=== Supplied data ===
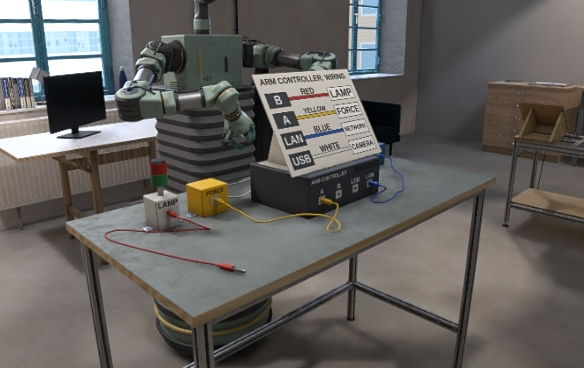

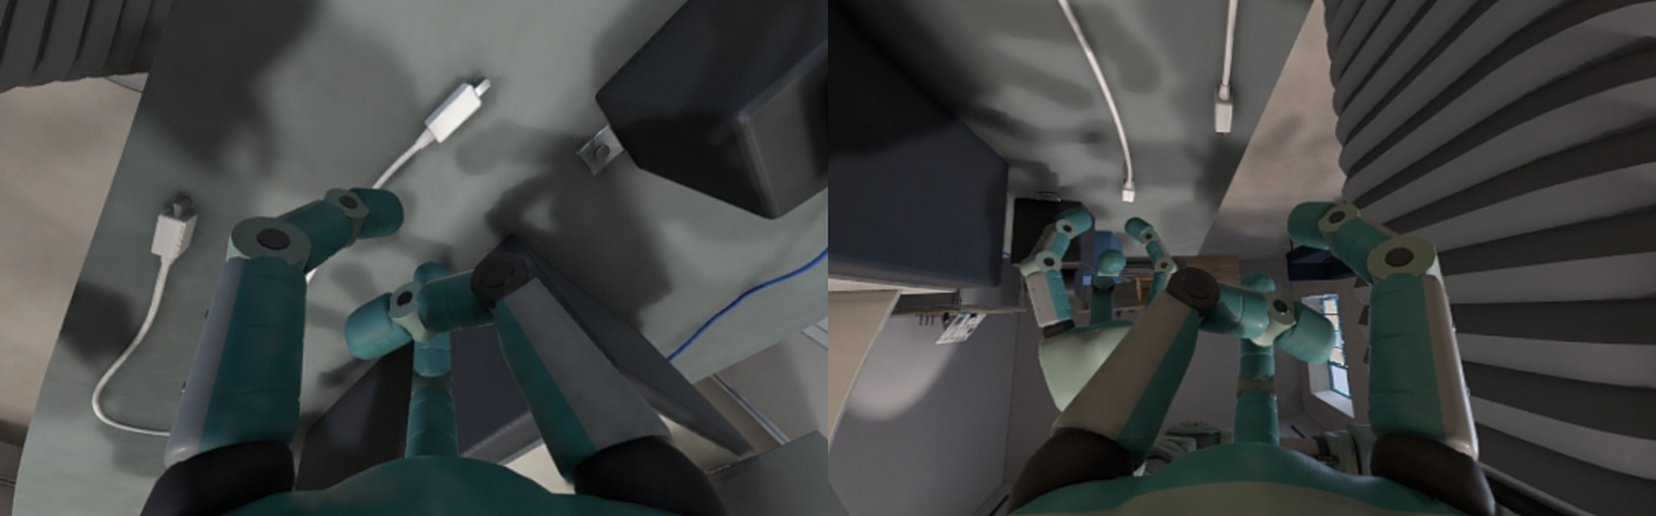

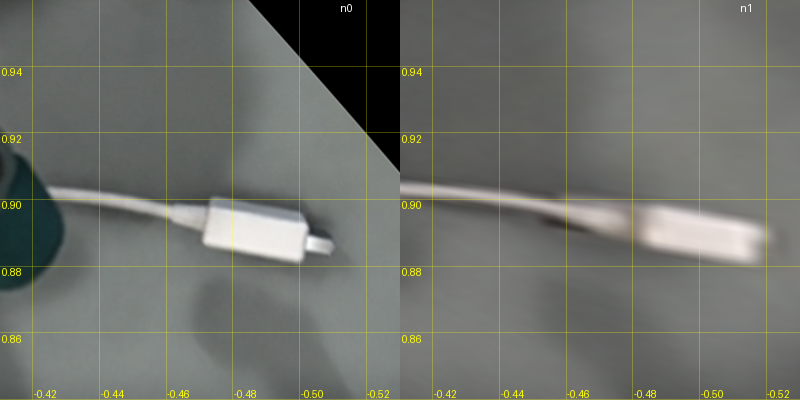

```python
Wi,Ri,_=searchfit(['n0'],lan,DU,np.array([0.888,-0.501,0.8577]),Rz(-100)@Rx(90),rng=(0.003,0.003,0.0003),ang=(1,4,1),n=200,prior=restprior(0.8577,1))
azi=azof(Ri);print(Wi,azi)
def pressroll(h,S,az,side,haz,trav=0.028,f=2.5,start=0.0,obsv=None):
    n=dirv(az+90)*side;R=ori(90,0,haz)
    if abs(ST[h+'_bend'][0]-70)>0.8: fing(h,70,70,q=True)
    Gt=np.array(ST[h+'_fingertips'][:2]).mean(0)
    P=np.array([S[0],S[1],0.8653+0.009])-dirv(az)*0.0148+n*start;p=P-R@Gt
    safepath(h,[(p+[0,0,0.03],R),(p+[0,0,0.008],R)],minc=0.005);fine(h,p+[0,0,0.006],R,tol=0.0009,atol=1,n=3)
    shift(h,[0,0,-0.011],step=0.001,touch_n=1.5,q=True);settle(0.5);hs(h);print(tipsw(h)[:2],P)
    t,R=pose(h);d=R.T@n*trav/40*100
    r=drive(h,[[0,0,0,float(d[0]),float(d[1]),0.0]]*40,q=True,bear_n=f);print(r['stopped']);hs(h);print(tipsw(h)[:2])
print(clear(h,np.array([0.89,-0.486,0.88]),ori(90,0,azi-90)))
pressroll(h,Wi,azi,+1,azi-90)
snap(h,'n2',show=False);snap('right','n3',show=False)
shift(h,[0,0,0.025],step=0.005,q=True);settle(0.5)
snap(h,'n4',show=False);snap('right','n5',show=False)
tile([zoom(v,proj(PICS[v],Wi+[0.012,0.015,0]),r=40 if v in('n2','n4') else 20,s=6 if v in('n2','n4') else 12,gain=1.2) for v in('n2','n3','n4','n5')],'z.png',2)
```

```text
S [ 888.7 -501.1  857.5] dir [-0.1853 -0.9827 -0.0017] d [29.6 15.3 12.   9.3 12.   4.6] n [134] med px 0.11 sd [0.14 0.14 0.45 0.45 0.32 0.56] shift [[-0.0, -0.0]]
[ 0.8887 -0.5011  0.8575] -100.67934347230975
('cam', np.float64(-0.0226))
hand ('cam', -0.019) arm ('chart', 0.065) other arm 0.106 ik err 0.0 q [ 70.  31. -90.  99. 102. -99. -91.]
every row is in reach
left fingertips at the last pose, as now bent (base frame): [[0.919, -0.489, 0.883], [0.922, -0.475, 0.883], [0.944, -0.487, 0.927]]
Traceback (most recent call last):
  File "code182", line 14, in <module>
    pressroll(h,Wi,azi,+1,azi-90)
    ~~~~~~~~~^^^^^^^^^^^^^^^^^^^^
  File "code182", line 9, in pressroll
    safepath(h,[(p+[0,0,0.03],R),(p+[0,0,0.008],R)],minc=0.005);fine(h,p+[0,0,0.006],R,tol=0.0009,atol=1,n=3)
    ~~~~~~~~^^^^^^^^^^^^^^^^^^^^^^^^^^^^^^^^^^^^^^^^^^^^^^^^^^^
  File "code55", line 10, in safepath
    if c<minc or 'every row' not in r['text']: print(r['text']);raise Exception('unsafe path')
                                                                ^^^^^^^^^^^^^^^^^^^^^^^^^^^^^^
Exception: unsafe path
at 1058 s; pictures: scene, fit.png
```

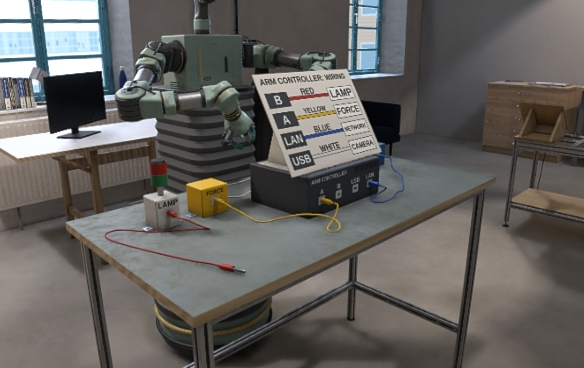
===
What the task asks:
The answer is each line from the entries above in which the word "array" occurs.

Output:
Wi,Ri,_=searchfit(['n0'],lan,DU,np.array([0.888,-0.501,0.8577]),Rz(-100)@Rx(90),rng=(0.003,0.003,0.0003),ang=(1,4,1),n=200,prior=restprior(0.8577,1))
    Gt=np.array(ST[h+'_fingertips'][:2]).mean(0)
    P=np.array([S[0],S[1],0.8653+0.009])-dirv(az)*0.0148+n*start;p=P-R@Gt
print(clear(h,np.array([0.89,-0.486,0.88]),ori(90,0,azi-90)))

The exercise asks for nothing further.